Dans « The Stanley Parable », « la moitié du système de jeu consiste à choisir quelle porte ouvrir ». | William Pugh

A l’image de The Stanley Parable, récit interactif à l’humour grinçant, aux mises en abyme permanentes, mais qui ne repose jamais que sur des options binaires, celui de chemins à emprunter. « C’est un jeu entièrement basé sur le choix, et la moitié du système de jeu consiste à choisir quelle porte ouvrir », souligne Fabien Delpiano.

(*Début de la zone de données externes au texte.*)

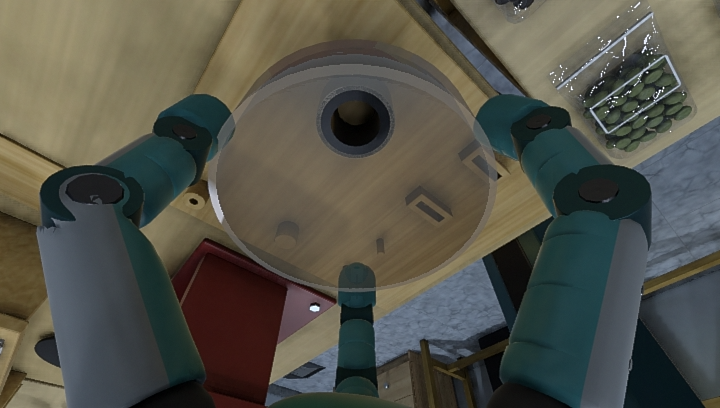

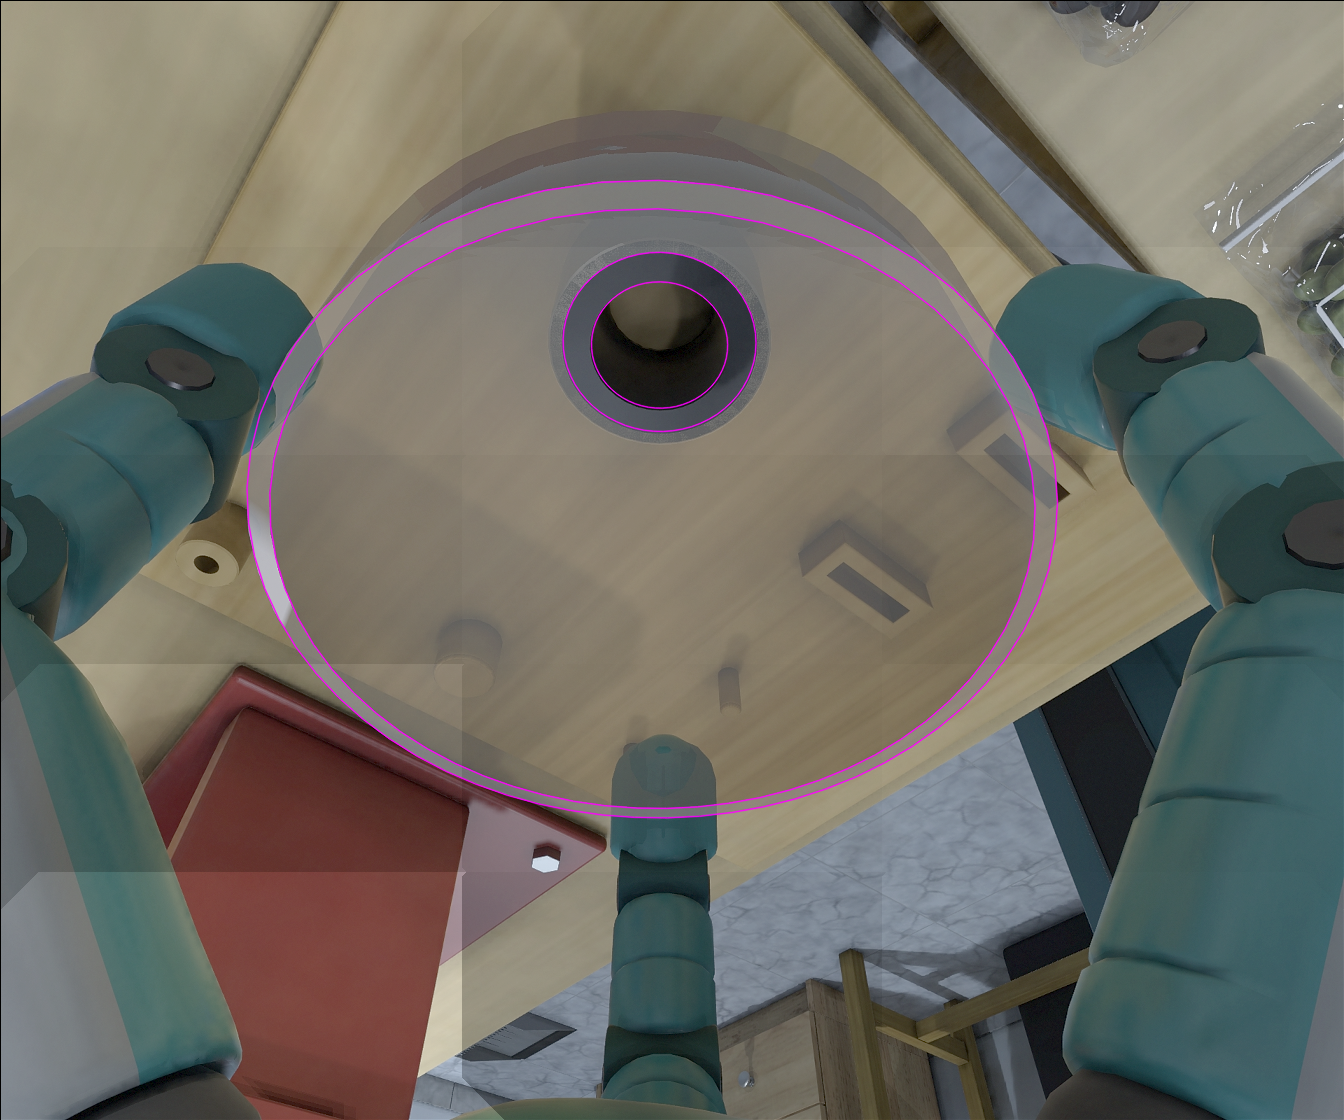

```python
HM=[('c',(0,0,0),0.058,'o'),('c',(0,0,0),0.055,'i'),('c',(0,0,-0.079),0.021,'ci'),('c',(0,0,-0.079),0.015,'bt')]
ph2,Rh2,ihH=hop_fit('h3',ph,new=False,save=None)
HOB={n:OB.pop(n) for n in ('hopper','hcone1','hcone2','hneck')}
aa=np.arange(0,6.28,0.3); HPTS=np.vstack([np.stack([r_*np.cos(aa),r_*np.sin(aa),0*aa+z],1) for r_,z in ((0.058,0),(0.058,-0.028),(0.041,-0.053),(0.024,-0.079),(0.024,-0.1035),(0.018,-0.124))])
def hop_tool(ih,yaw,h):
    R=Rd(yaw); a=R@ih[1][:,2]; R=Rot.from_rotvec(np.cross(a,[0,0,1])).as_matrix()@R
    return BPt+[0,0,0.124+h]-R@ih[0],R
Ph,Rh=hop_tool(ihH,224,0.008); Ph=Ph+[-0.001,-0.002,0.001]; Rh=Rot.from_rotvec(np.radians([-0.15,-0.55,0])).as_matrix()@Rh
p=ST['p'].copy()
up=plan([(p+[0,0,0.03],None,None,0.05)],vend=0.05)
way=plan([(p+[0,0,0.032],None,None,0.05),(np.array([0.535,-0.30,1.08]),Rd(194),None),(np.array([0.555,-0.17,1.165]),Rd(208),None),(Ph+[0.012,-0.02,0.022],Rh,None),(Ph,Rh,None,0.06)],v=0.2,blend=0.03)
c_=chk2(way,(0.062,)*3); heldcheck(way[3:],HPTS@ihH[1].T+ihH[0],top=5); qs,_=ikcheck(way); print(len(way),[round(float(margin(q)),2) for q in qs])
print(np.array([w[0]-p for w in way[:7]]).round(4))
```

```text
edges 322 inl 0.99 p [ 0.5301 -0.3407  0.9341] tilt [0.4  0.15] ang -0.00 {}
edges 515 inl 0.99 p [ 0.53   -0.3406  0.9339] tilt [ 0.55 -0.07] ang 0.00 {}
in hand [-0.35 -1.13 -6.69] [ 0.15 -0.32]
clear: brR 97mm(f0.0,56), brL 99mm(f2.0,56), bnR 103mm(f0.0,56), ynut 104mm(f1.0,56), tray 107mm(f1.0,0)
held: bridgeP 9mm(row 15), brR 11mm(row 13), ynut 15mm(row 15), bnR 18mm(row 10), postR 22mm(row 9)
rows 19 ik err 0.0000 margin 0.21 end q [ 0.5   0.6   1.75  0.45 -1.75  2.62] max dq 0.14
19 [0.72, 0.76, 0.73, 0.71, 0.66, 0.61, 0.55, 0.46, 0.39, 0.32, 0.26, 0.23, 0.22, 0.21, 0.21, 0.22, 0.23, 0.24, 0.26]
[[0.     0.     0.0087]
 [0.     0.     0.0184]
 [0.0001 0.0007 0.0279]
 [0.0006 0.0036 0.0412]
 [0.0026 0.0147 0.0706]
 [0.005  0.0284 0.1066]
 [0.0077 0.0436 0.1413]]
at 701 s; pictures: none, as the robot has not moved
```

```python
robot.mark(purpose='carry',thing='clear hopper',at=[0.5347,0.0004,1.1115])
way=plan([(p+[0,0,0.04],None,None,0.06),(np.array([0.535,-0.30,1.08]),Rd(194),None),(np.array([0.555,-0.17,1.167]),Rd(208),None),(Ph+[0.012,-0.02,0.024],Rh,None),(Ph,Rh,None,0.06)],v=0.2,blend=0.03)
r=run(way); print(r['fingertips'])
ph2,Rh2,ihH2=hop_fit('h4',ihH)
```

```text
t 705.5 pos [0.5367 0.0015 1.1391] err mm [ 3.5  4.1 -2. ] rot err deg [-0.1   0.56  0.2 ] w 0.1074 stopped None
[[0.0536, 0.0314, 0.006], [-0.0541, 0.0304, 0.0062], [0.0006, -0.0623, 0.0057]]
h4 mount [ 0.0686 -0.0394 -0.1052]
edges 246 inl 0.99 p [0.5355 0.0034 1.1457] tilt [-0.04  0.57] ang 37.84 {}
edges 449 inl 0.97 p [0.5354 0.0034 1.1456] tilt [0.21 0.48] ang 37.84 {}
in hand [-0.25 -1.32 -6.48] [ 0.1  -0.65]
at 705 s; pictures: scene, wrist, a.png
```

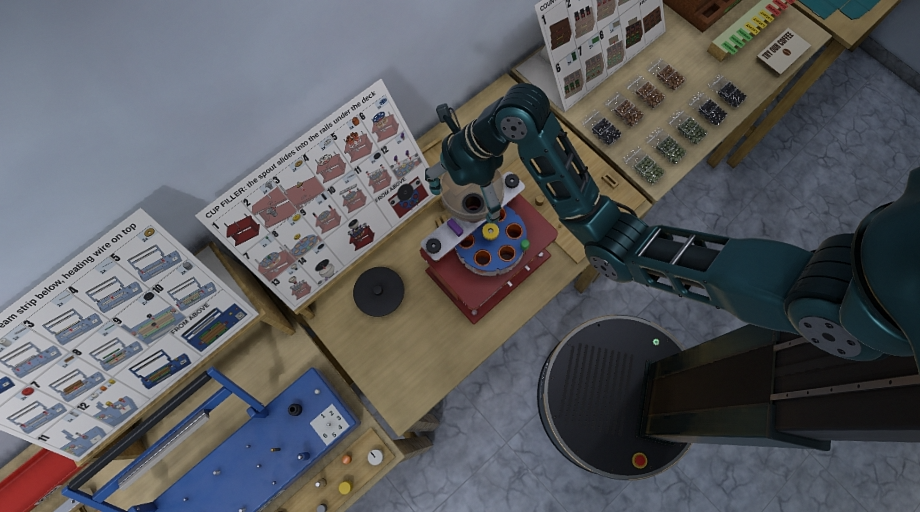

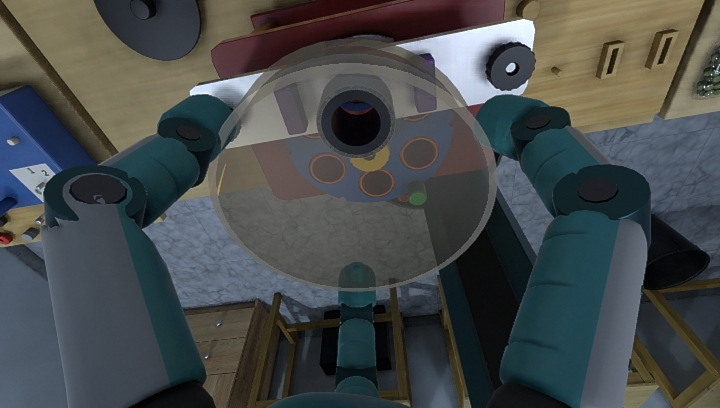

A l’inverse, les titres les plus fous tentent de briser les règles les plus élémentaires de la porte. C’est le cas de Portal, dans lequel les pistolets dont est équipé le joueur trouent le décor de portails d’entrées et de sortie, n’importe où, n’importe quand. « Portal tient plus du trou de ver que de la porte, nuance Alexis Blanchet. Il y a une incohérence dans le rapport à l’espace du jeu : l’entrée et la sortie ne se correspondent pas. C’est ce que l’on retrouve dans les films sur les voyages dans le temps. »

« Portal » remanie complètement le concept de porte. | Valve

La porte logique, influx informatique binaire, cède alors sa place à l’imaginaire du vortex, de la téléportation et du trou noir. Et s’il fallait y voir la beauté singulière du jeu vidéo, cette association féconde entre la pureté mathématique et l’infini de l’imaginaire ?

« On pourrait écrire tout un livre sur la porte dans les jeux vidéo », soupire Fabien Delpiano. Croyait-on y trouver un point de détail, voilà qu’elle déploie une galaxie de possibilités. Peut-être vaut-il mieux, prudemment, refermer le sujet.